From your practical concerns, I agree there would have to be a fair bit of details to work out for clasification of violent offenses (such as my revised limit to felonies) and inconsistencies of parole boards.

To the first part of this quote, if somebody gets into a fight serious enough to land them a felony charge (not just a push and a shove) over an insult, and would do it again, I feel they are a prime candidate for this system and would have no problem with them staying incarcerated until they smarten up.

I guess I don’t have the same philosophical objections that you do, that keeping someone in prison indefinately because they refuse to rehabilitate is punishing them for crimes yet to be comitted. Firstly because it is already done to a certain degree when somebody gets say 25 years with parole in 10 years. And secondly I feel that when someone has been put in prison it is now their duty to convince us they are worthy to be let out.

I do agree with your point that maintaining your innocence is problematic in this system. A real difficulty if you really are innocent.
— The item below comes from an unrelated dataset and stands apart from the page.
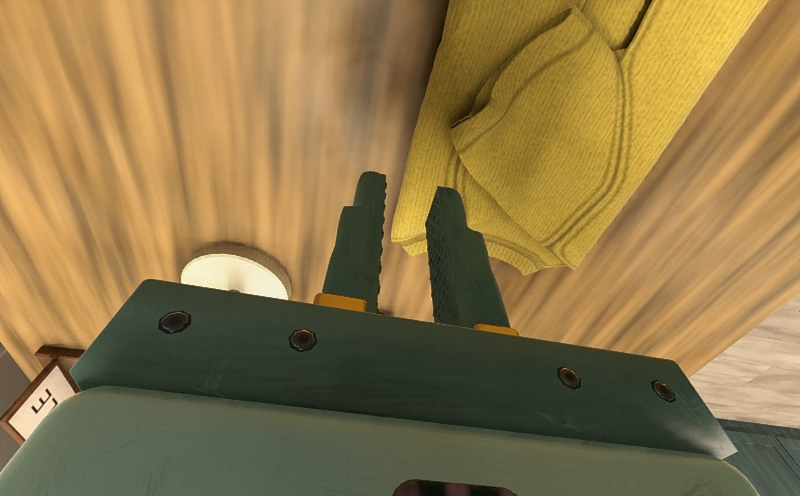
Don’t know how you could safeguard for that other than appeals processes.

Well, if the person is in prison instead of on the streets, then he can’t commit crimes against people in general society. Quite a few criminals commit crimes once they are released. In theory, under the proposed system, these criminals would never have the chance to re-offend.

Poverty certainly does not cause crime. There are plenty of poor people who manage to obey the law, and plenty of rich people who break it. People break the law because they choose to do so, for whatever reason, and no societal forces made them do so. The responsibility is theirs, and theirs alone.
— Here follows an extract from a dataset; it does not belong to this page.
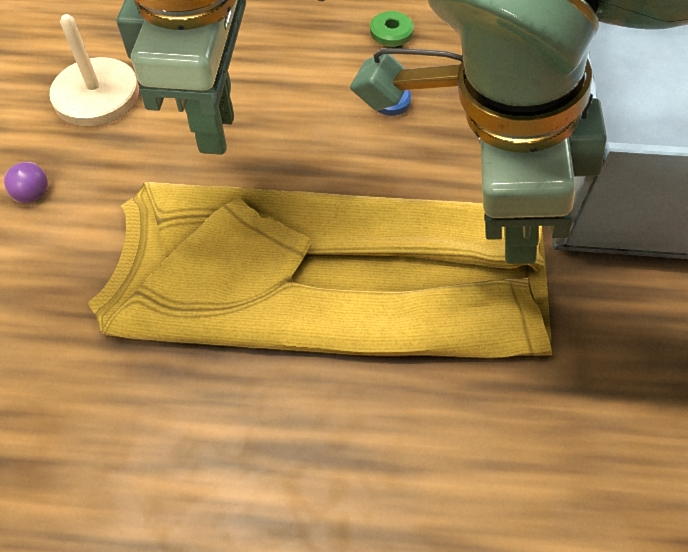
Getting charged with a felony for an assault ain’t as hard as you might think, especially if your face doesn’t fit.

As for your second point, you don’t undertsand what I am saying. It is NOT done to a certain extent now. To sentence someone to 25 years, with parole possible in 10, is only possible if the crime they have committed warrants a sentence of 25 years. This requires the possibility that a person will be kept in prison for life for a crime that only carries a legitimate tariff of one year, for example. Even withot committing any further offense, they can be imprisoned for what we think they might do in the future. That’s both unconstitutional and unjust.

There are plenty of people who smoke and don’t get lung cancer. Does that mean tobacco doesn’t cause lung cancer?
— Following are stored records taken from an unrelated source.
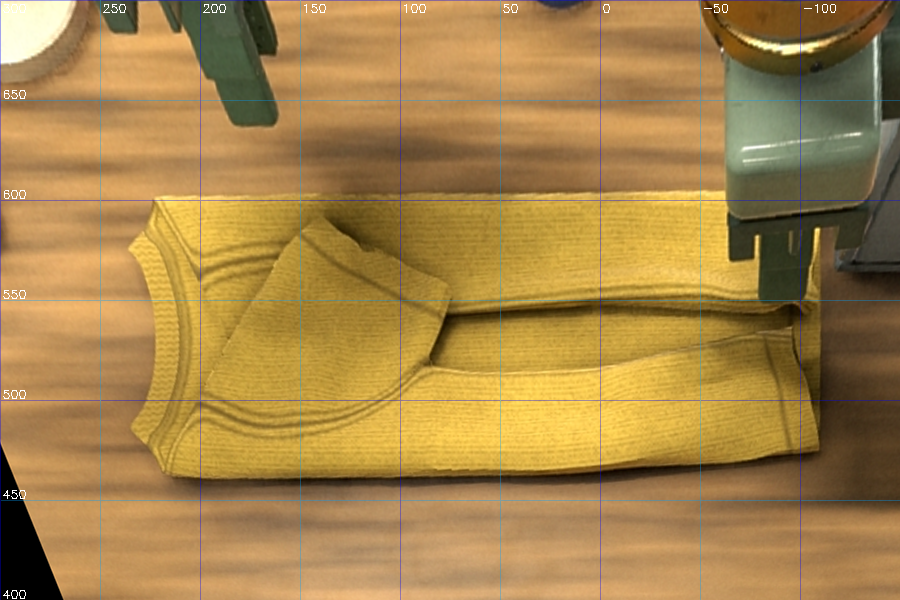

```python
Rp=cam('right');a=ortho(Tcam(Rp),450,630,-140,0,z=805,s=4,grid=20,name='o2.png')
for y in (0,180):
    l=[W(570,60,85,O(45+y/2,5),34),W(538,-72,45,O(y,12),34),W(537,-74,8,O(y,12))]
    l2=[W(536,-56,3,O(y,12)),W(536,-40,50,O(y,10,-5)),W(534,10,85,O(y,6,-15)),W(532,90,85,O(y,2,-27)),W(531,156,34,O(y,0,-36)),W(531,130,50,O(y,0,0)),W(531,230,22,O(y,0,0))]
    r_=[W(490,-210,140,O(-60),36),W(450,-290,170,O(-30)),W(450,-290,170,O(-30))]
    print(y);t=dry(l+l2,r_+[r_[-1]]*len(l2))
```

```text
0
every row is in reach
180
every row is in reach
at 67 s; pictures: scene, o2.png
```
If poverty doesn’t cause crime, that why are crime rates so much higher in poor areas than in rich areas? A guy who makes a million dollars a year has no reason to try robbing a liquor store for five thousand dollars. A guy who make no money has plenty of reason to do so. To reduce crime, reduce poverty. It’s that simple.

Correlation is not causation. Perhaps the same reason that people are poor is the same reason they commit crime – their desire to get ahead in the world without working, their failure to consider consequences for their actions, their inability to control their drinking and drug use, etc. I’ll freely admit that more poor people commit crime than rich people, but I disagree that they commit crimes because they are poor.

Maybe, but I’d say that the person who’s making a million dollars has a good work ethic, plans for the future, and has other values that make it unlikely that he’d rob a liquor store, no matter how much money he has. People don’t rob stores because they are poor; they rob stores because they have a skewed set of values. And the reason many people are poor is because they also have a skewed set of values.

The U.S. has an extensive web of anti-poverty programs. Anyone in our nation, if they desire it, can have a home, food, and the basics of life. Has this reduced our crime rate? No. On the contrary, we’ve seen our crime rate go up since we inaugurated the “war on poverty.” Poverty isn’t the problem.